Now I have to figure out how to store all these potatoes. Freezes too deeply here to leave in ground, sigh. So on to building a root cellar. Please send a picture of all those alliums! What exactly is the compost you are using? Get a base line soil test for your garden soil as well as the soil you mix. Gees, if it costs an arm and leg, send your soil to me and I'll get it tested for very little...send a history of what you've been growing in your garden, make sure you consider rotating 'crops'...and when did you plant your potatoes and how long before the tops started to go down? Seed potatoes right?

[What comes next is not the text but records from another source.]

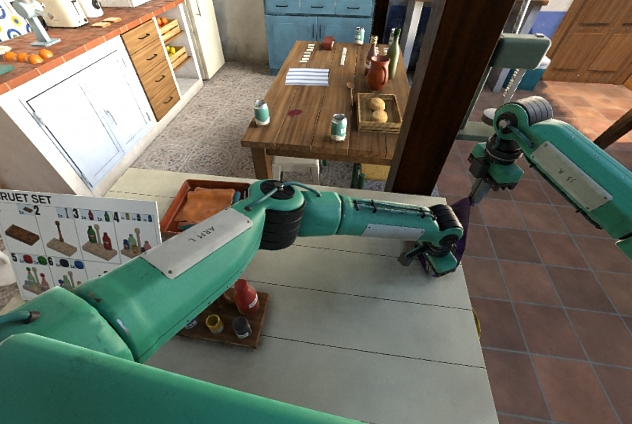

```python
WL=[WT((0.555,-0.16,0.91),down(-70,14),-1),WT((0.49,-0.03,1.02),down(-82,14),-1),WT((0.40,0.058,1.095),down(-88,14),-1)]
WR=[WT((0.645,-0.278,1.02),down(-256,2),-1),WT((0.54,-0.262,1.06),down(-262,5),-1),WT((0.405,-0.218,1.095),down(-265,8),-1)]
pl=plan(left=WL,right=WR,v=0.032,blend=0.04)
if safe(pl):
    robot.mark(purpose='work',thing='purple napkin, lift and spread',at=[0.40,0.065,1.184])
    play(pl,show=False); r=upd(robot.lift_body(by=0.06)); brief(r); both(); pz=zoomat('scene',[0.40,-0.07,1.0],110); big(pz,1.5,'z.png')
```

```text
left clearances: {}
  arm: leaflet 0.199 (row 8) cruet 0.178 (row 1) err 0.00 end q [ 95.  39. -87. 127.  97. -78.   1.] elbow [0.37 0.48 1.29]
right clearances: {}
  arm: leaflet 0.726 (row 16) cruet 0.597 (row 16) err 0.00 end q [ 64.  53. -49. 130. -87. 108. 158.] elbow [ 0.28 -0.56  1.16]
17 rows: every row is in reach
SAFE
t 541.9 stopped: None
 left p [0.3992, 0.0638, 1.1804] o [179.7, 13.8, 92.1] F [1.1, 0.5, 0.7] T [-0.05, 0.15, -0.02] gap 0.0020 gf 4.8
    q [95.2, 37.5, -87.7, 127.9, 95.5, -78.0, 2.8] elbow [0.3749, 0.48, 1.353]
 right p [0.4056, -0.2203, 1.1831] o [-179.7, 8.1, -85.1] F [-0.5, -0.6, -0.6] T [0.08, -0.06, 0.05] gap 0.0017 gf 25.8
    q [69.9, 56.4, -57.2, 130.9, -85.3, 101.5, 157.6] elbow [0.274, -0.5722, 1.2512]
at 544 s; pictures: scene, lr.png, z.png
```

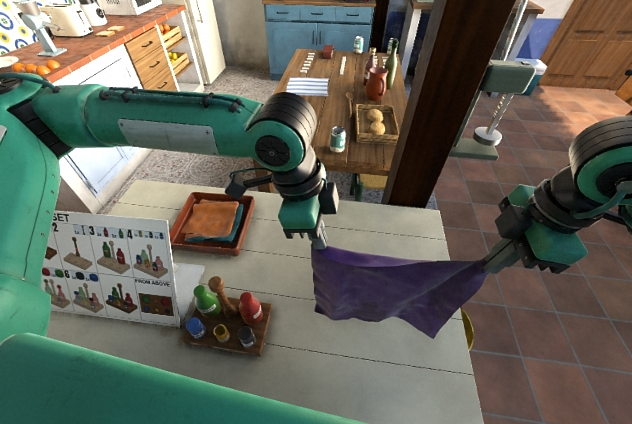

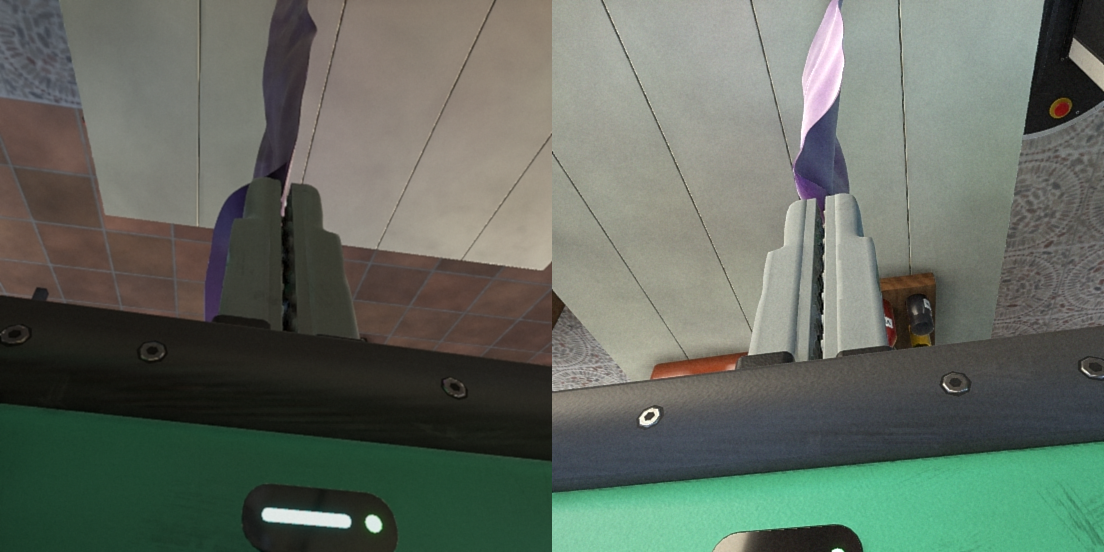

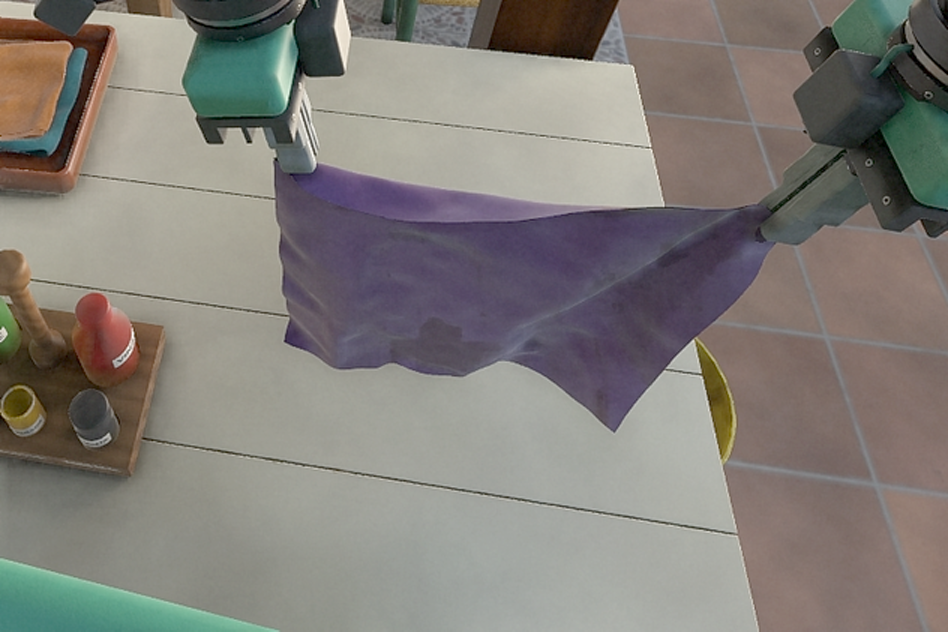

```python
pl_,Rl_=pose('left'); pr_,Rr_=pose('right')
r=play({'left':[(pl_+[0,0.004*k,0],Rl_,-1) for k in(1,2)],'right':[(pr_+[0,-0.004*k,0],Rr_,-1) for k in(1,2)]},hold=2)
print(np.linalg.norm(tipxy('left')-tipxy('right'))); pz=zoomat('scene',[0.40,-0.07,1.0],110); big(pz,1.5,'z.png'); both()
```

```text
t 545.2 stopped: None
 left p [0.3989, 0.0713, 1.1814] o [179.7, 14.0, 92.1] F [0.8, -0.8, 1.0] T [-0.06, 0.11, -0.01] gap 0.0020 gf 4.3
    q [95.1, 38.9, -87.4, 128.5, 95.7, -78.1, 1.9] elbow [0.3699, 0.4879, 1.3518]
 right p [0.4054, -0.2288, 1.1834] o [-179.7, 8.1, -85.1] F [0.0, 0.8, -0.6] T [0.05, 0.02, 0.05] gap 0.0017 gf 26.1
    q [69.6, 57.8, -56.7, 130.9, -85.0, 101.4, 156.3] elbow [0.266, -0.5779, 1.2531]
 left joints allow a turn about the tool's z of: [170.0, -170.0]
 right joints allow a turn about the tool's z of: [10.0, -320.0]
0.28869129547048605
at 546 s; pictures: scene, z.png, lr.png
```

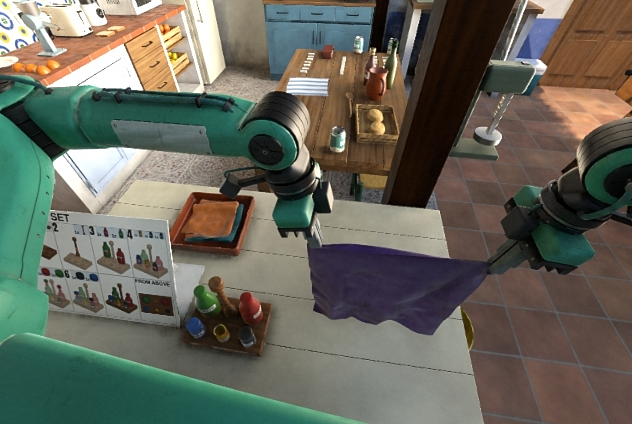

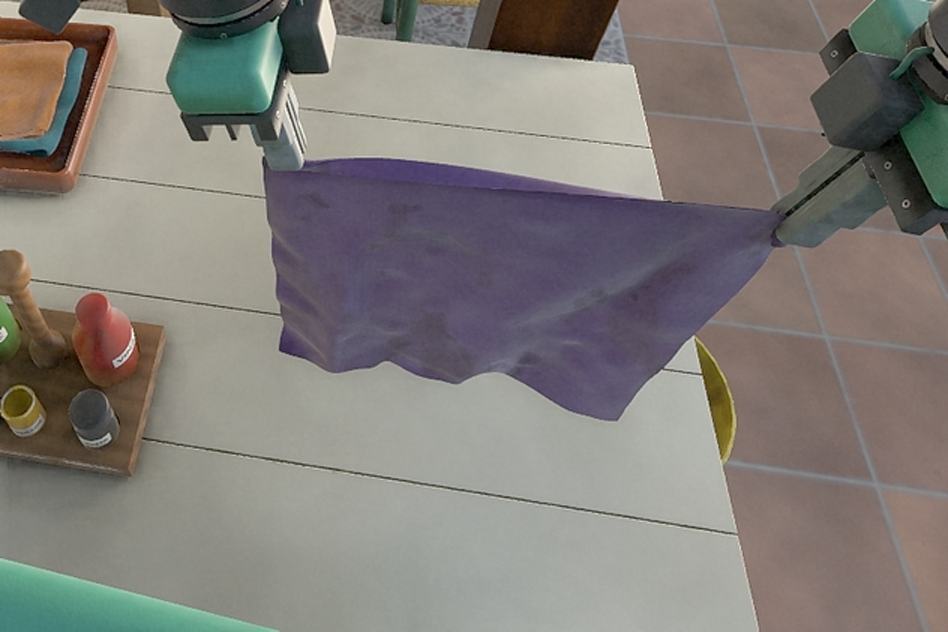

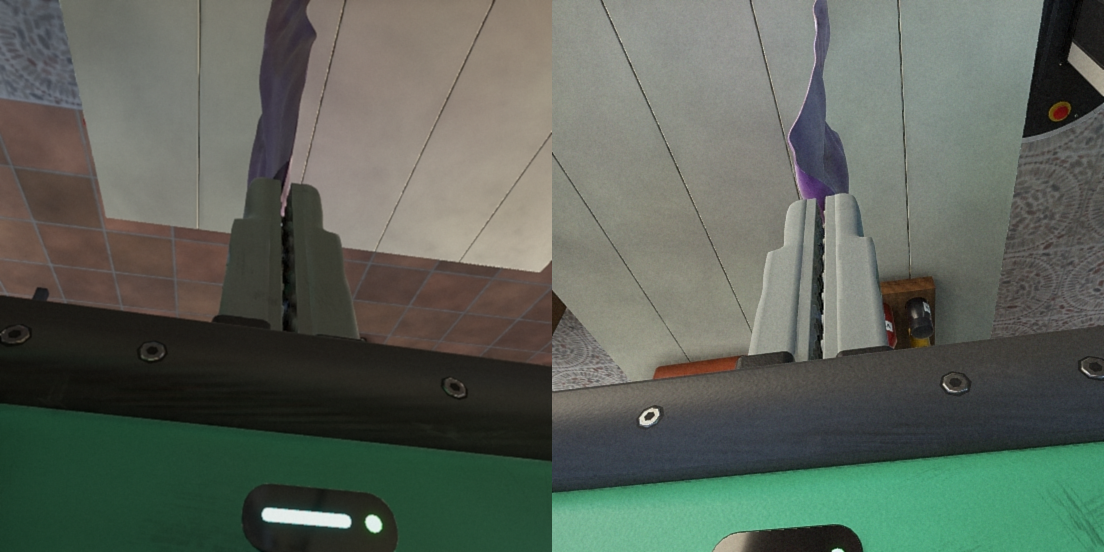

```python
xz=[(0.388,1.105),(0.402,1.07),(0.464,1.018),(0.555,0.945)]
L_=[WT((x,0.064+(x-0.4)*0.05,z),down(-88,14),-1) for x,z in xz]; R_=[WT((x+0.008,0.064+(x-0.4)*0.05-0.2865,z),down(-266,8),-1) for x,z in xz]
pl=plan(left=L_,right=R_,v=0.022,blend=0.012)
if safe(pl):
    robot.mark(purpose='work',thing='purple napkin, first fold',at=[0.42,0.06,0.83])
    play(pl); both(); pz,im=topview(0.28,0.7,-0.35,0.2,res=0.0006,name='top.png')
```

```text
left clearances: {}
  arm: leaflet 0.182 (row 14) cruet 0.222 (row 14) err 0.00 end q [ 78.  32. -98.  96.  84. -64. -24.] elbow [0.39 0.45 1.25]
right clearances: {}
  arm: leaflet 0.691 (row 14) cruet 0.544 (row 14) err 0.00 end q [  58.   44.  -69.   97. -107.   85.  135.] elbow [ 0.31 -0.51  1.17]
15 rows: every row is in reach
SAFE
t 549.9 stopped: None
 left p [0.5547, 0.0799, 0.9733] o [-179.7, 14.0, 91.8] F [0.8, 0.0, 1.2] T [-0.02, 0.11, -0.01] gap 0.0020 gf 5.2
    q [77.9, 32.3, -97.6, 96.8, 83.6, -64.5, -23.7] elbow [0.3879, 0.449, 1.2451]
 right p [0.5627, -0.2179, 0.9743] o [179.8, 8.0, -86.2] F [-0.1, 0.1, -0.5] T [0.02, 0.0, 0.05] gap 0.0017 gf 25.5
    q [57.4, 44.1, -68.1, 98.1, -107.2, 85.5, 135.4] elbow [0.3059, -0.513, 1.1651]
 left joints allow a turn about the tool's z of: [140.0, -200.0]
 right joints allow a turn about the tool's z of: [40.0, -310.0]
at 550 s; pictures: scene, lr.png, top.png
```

  • And drain holes HAVE TO BE ON THE VERY BOTTOM...not sides. Great for air but not flow of water...
    – stormy
    Sep 8, 2015 at 18:55
  • So the holes are very close to the bottom but actually on the side rather than underneath the bag. I am assuming if placed on hard (pattio) or soft (grass/mud) standing then holes underneath would get clogged and not drain. I am blaming this for last years issues, water not draining. I only had lawn no patio, so killing lawn off one potato bag at a time.